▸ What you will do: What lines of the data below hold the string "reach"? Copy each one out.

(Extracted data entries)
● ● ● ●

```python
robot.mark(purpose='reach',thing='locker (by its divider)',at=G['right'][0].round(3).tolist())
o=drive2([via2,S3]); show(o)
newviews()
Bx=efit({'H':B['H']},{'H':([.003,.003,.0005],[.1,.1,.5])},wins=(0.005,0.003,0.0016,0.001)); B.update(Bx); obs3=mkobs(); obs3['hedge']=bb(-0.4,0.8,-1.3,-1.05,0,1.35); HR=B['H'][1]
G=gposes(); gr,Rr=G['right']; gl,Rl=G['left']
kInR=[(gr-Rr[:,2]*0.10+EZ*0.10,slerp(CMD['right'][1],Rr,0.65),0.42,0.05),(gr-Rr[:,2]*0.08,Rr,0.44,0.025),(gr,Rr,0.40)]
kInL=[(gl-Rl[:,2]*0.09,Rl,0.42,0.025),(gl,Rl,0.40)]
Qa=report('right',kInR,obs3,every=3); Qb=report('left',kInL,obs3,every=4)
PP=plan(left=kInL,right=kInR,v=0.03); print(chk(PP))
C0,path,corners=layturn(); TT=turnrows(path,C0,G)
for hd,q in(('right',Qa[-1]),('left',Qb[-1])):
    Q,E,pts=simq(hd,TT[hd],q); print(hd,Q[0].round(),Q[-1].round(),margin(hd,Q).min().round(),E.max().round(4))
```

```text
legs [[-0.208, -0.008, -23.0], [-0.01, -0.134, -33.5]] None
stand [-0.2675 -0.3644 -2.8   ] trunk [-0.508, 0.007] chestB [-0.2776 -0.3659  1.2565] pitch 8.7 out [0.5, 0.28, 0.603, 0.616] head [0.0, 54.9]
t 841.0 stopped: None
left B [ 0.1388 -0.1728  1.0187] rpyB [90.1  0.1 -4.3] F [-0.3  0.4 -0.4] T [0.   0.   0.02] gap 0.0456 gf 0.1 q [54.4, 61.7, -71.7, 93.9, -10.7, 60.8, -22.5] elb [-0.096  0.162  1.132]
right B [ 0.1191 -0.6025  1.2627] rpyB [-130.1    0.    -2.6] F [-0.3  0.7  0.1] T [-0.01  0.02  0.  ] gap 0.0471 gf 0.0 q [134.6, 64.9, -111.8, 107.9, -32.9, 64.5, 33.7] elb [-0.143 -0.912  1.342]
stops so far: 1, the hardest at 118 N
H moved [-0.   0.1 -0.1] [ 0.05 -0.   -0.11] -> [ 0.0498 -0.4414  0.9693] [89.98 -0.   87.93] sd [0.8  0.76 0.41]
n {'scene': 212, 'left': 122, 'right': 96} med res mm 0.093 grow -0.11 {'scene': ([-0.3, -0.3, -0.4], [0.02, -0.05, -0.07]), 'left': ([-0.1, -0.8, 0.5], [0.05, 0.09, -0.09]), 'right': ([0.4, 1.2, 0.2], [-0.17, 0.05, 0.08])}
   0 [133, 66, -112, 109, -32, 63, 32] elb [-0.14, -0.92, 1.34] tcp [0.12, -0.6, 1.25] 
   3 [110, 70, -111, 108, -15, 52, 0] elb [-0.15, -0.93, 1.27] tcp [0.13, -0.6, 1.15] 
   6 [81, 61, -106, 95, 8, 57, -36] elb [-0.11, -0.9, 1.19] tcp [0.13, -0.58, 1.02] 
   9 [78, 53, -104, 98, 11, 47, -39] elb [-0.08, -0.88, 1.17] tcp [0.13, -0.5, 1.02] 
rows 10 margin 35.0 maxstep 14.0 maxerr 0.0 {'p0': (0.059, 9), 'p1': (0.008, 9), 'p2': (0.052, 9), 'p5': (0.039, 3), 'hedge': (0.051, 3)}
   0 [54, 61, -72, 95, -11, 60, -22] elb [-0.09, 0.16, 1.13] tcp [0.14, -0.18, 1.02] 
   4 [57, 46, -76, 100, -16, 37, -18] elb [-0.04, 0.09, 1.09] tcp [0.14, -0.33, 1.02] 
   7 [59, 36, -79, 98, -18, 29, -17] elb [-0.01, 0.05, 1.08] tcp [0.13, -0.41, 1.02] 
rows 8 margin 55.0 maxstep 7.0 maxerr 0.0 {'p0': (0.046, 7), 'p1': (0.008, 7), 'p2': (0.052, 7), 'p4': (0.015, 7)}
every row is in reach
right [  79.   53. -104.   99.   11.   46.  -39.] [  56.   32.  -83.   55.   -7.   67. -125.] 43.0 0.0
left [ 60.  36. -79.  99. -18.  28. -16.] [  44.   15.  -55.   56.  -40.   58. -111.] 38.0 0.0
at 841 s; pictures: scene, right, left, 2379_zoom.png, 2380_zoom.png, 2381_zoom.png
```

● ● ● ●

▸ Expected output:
robot.mark(purpose='reach',thing='locker (by its divider)',at=G['right'][0].round(3).tolist())
every row is in reach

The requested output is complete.